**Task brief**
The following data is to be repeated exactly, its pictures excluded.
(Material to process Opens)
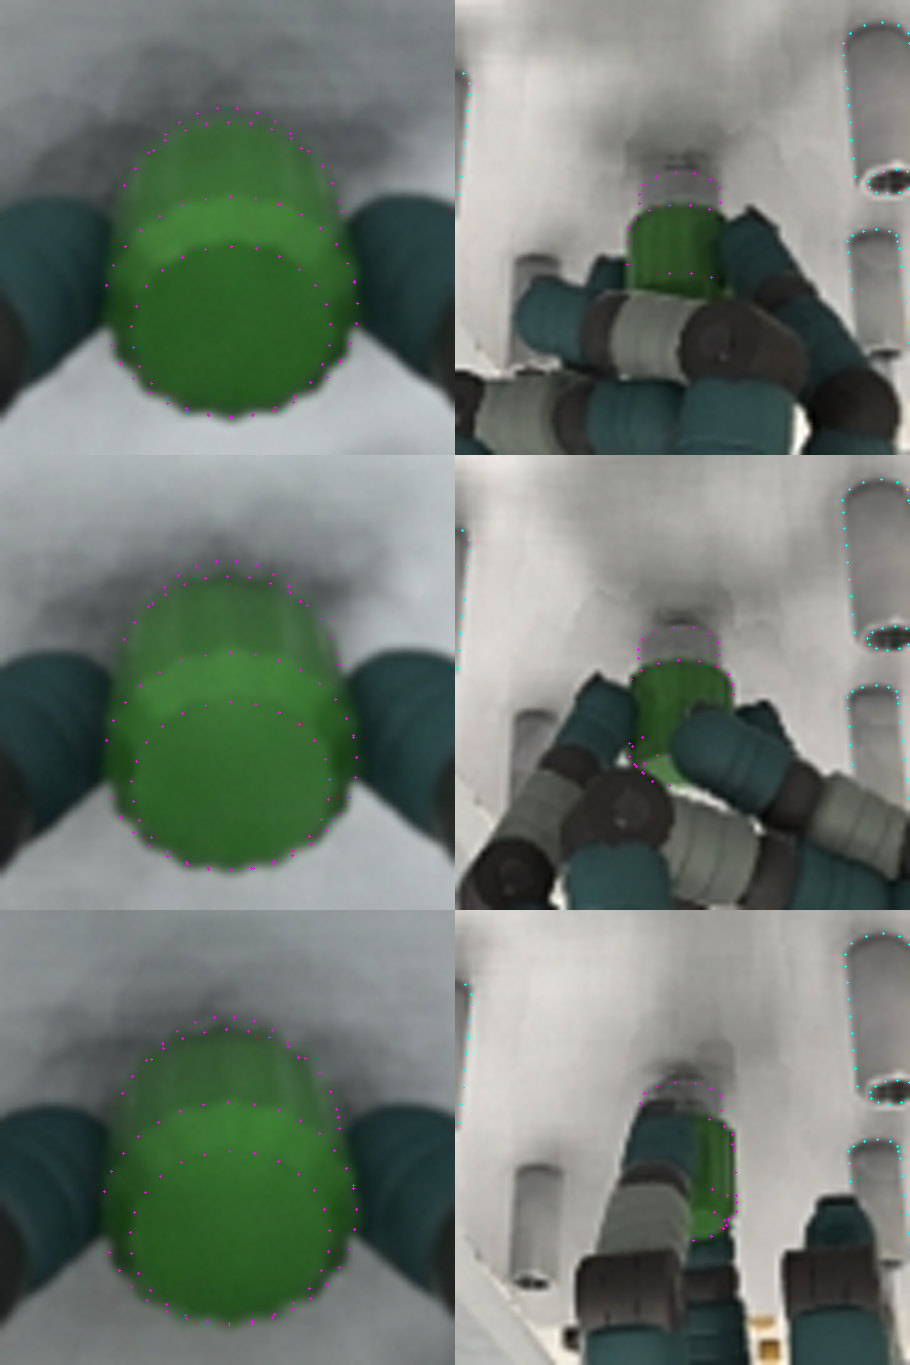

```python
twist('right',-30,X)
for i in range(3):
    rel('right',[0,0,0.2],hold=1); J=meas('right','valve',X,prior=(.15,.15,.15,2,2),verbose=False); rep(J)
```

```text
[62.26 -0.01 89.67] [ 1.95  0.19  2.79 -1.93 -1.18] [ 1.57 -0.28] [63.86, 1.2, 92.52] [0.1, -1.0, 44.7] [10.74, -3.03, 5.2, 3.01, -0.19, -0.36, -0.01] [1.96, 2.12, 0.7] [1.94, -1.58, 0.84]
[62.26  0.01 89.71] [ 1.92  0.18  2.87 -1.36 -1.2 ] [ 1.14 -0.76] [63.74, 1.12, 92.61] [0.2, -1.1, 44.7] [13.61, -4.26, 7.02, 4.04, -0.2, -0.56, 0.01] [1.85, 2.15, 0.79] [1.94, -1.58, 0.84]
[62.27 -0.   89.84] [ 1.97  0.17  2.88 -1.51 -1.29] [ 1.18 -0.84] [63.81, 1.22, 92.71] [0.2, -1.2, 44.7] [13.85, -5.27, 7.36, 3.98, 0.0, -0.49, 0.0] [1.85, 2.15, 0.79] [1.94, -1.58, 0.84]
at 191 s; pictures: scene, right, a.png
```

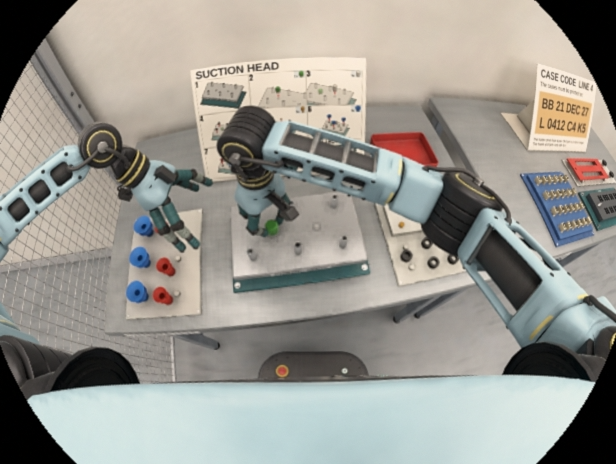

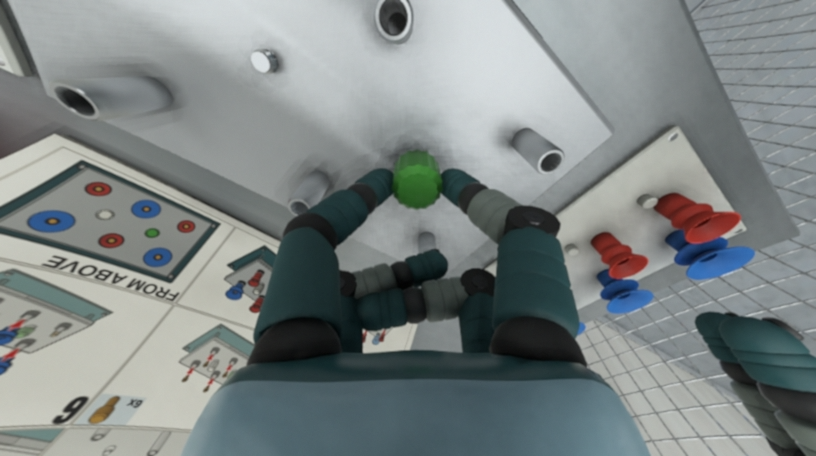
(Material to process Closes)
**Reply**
```python
twist('right',-30,X)
for i in range(3):
    rel('right',[0,0,0.2],hold=1); J=meas('right','valve',X,prior=(.15,.15,.15,2,2),verbose=False); rep(J)
```

```text
[62.26 -0.01 89.67] [ 1.95  0.19  2.79 -1.93 -1.18] [ 1.57 -0.28] [63.86, 1.2, 92.52] [0.1, -1.0, 44.7] [10.74, -3.03, 5.2, 3.01, -0.19, -0.36, -0.01] [1.96, 2.12, 0.7] [1.94, -1.58, 0.84]
[62.26  0.01 89.71] [ 1.92  0.18  2.87 -1.36 -1.2 ] [ 1.14 -0.76] [63.74, 1.12, 92.61] [0.2, -1.1, 44.7] [13.61, -4.26, 7.02, 4.04, -0.2, -0.56, 0.01] [1.85, 2.15, 0.79] [1.94, -1.58, 0.84]
[62.27 -0.   89.84] [ 1.97  0.17  2.88 -1.51 -1.29] [ 1.18 -0.84] [63.81, 1.22, 92.71] [0.2, -1.2, 44.7] [13.85, -5.27, 7.36, 3.98, 0.0, -0.49, 0.0] [1.85, 2.15, 0.79] [1.94, -1.58, 0.84]
at 191 s; pictures: scene, right, a.png
```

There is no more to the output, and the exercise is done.